IF WE CANNOT SECURE ADDITIONAL CAPITAL, OR IF AVAILABLE CAPITAL IS TOO
EXPENSIVE, OUR BUSINESS WILL FAIL.

Developing and executing our business plan of providing services to facilitate
auctions on eBay for individuals and companies who lack the eBay expertise
and/or time to list/sell and ship items they wish to sell. Our intent is to
partner with local /regional/nationally known, "Brick and Mortar" retail and
service establishments. The business plan requires a significant capital
investment. Debt or equity financing may not be available for us to do so, or if
available may be too expensive. To start executing our planned service requires
an additional investment of approximately $ 75,000.00, and we anticipate 12
months of operational losses at approximately $ 6,750.00 per month before we can
generate adequate cash flow to cover operations.

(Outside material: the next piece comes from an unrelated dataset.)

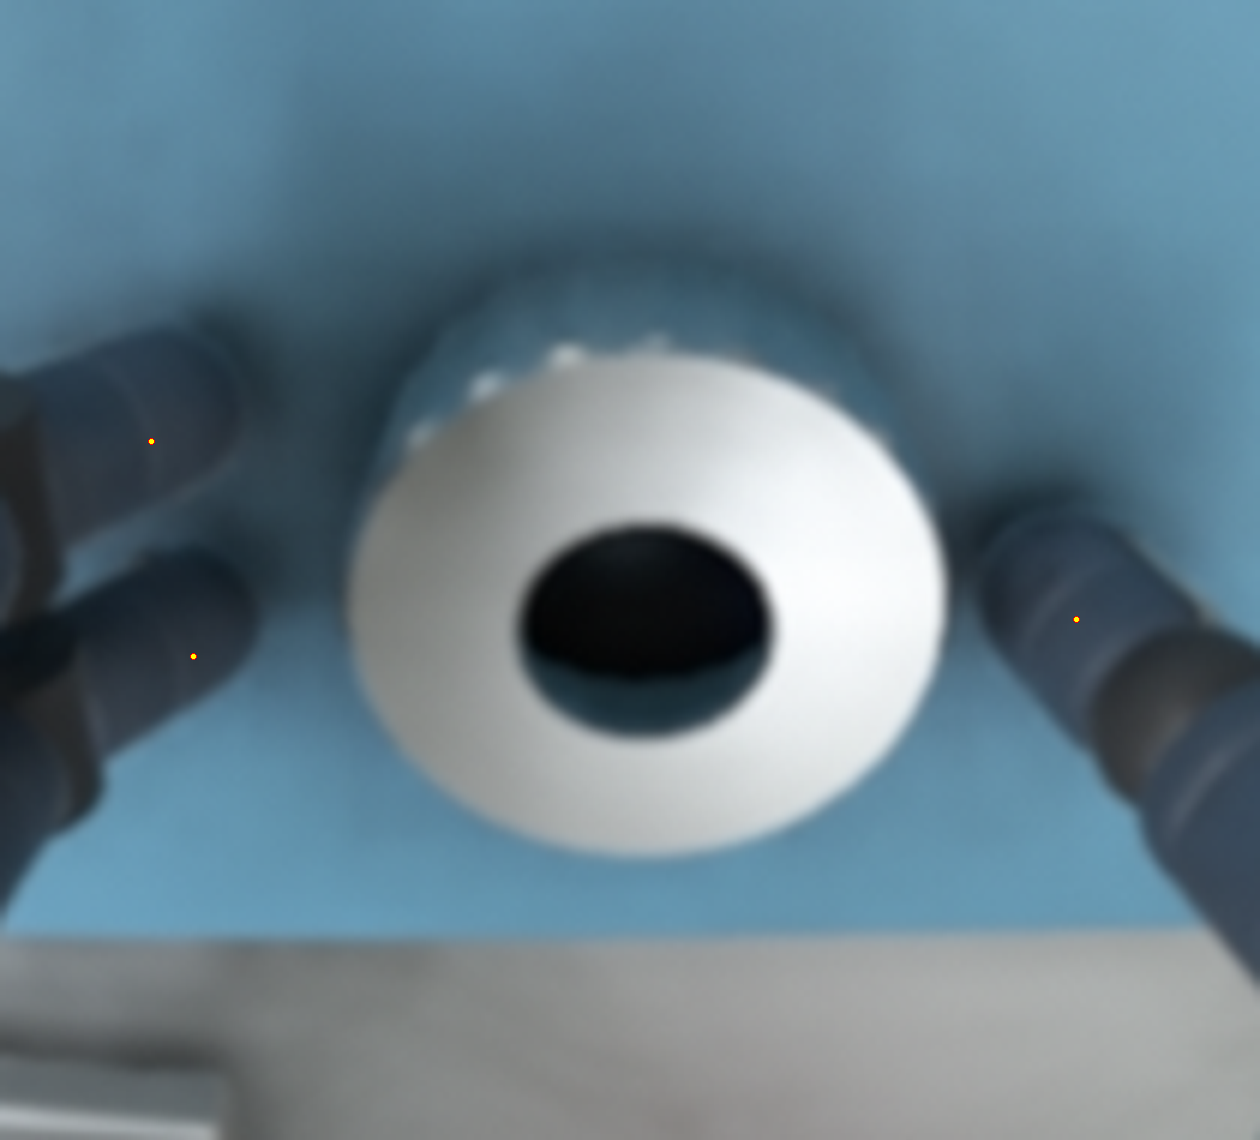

IF WE EXPAND OUR OPERATIONS AND FAIL TO MANAGE THE RESULTING GROWTH EFFECTIVELY,
OUR BUSINESS WILL BE HARMED.

Our plans include the partnering with "Brick and Mortar " companies which may
not occur. Our growth strategy is subject to significant risks which you should
carefully consider before purchasing the shares we are offering.

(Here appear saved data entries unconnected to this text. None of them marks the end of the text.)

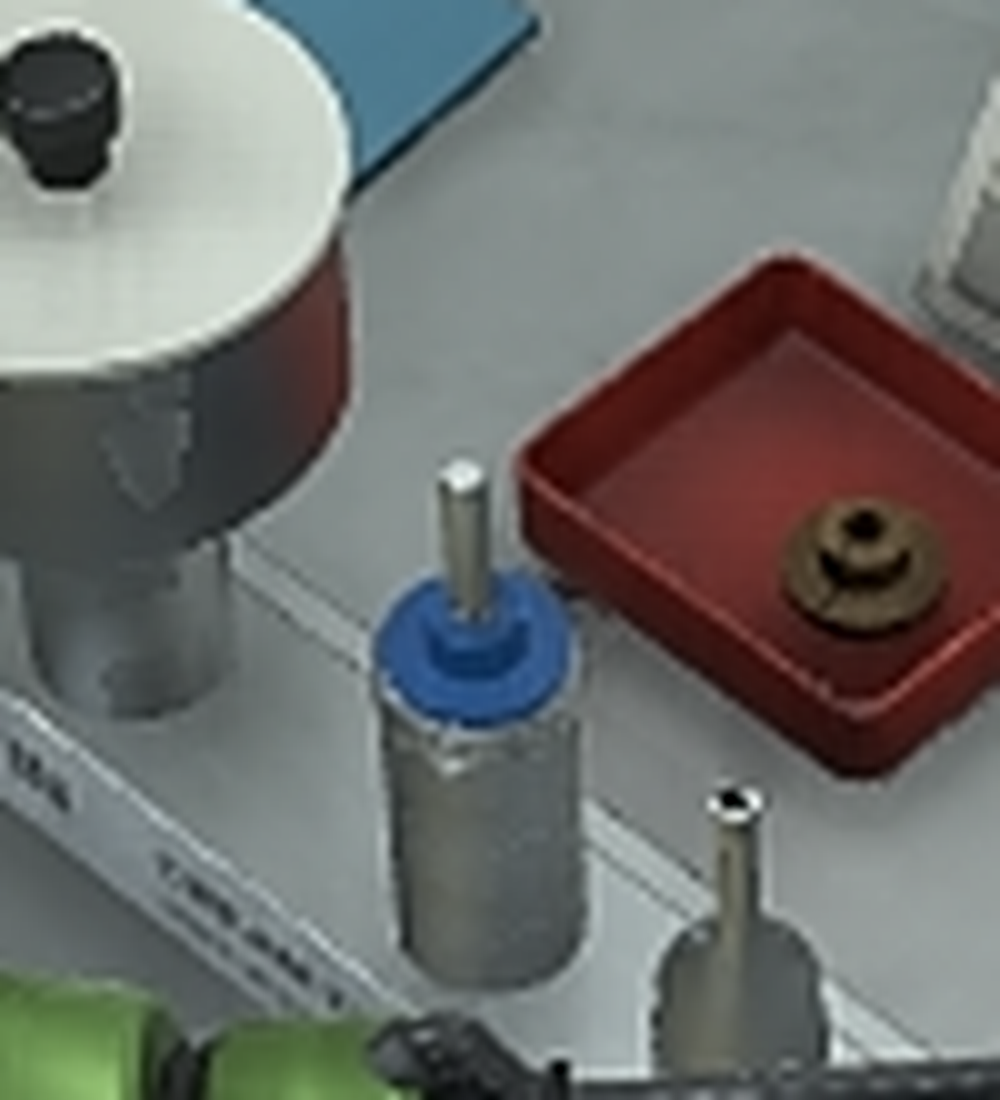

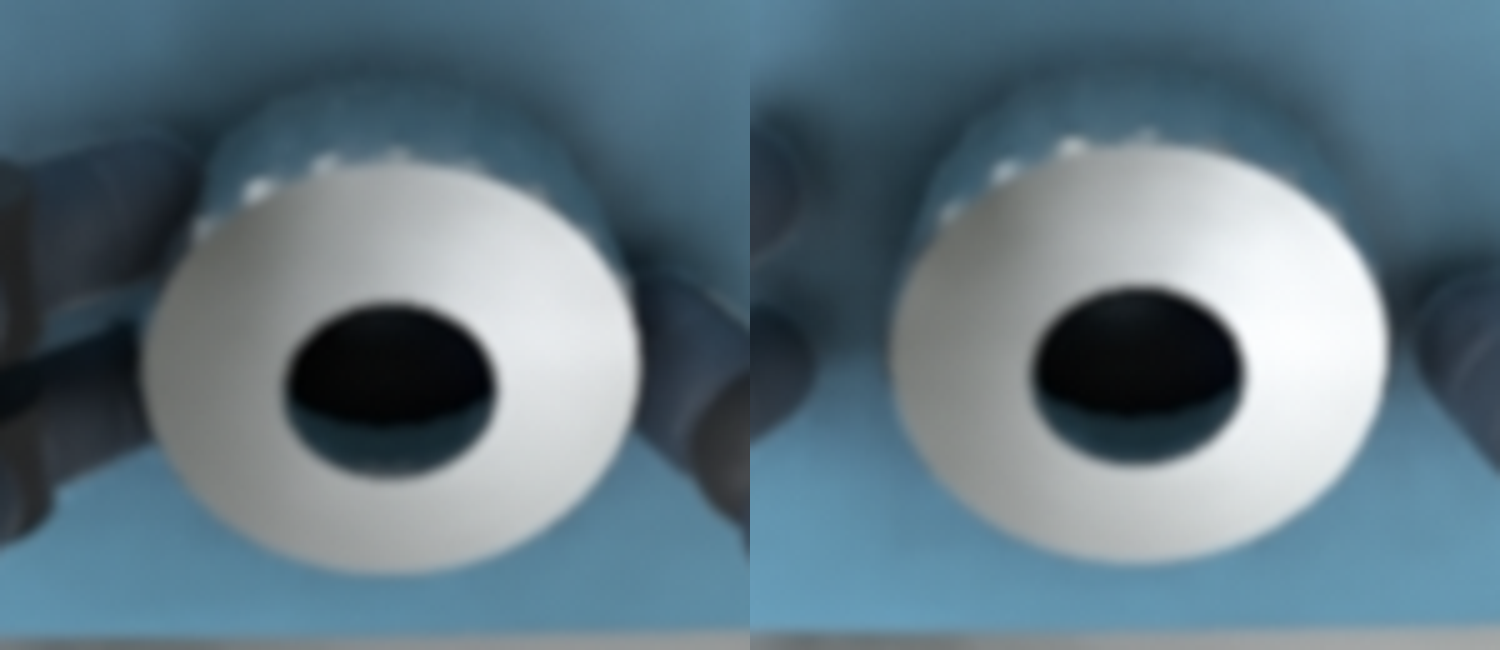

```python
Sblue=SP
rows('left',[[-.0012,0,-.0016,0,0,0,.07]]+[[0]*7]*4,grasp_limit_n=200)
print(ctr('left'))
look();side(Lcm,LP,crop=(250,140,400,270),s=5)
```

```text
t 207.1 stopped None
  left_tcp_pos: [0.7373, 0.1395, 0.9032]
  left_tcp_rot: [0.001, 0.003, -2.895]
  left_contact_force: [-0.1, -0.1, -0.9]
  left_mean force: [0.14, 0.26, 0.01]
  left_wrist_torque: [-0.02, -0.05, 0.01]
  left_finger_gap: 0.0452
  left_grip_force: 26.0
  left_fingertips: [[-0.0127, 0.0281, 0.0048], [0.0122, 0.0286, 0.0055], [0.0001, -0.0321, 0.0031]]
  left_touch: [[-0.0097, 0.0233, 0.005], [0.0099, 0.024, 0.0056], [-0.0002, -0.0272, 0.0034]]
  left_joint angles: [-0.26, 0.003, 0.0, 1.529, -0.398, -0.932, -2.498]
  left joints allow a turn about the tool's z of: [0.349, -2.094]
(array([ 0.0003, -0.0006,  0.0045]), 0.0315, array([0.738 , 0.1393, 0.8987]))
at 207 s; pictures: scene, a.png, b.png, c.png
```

Although we plan on researching our service carefully, the service may be slow
to achieve profitability, or may not become profitable at all, which will result
in losses. There can be no assurance that we will succeed.

We intend to enter into markets where the climate is favorable to our business.
However, we may be unable to enter such markets successfully. The factors that
could affect our growth strategy include our success in (a) partnering with
local/regional/national corporations (b) obtaining adequate financing on
acceptable terms and (c) adapting our internal controls and operating procedures
to accommodate our future growth.

Our systems, procedures and controls may not be adequate to support the
expansion of our business operations. Significant growth will place managerial
demands on all aspects of our operations. Our future operating results will
depend substantially upon our ability to manage changing business conditions and
to implement and improve our technical, administrative and financial controls
and reporting systems.

RISKS RELATED TO THIS OFFERING

INVESTORS WILL PAY MORE FOR "WE SELL FOR U CORP." COMMON STOCK THAN THE PRO RATA
PORTION OF OUR ASSETS ARE WORTH; AS A RESULT INVESTING IN THE COMMON STOCK MAY
RESULT IN AN IMMEDIATE LOSS.

                                     - 12 -


The arbitrary offering price of $0.01 per common share as determined herein, is
substantially higher than the net tangible book value per share of We SELL FOR U
Corp. does not substantiate a share price of $0.01 per share. This premium in
share price applies to the terms of this offering and does not attempt to
reflect any forward looking share price subsequent to the company obtaining a
listing on any exchange, or becoming quoted on the OTC Bulletin Board.

AS WE CURRENTLY HAVE NO MARKET FOR OUR SHARES, SHAREHOLDERS MAY BE UNABLE TO
SELL THEIR SHARES. EVEN IF A MARKET SHOULD DEVELOP, THE PRICE MAY BE VOLATILE
AND SHAREHOLDERS MAY LOSE THEIR ENTIRE INVESTMENT.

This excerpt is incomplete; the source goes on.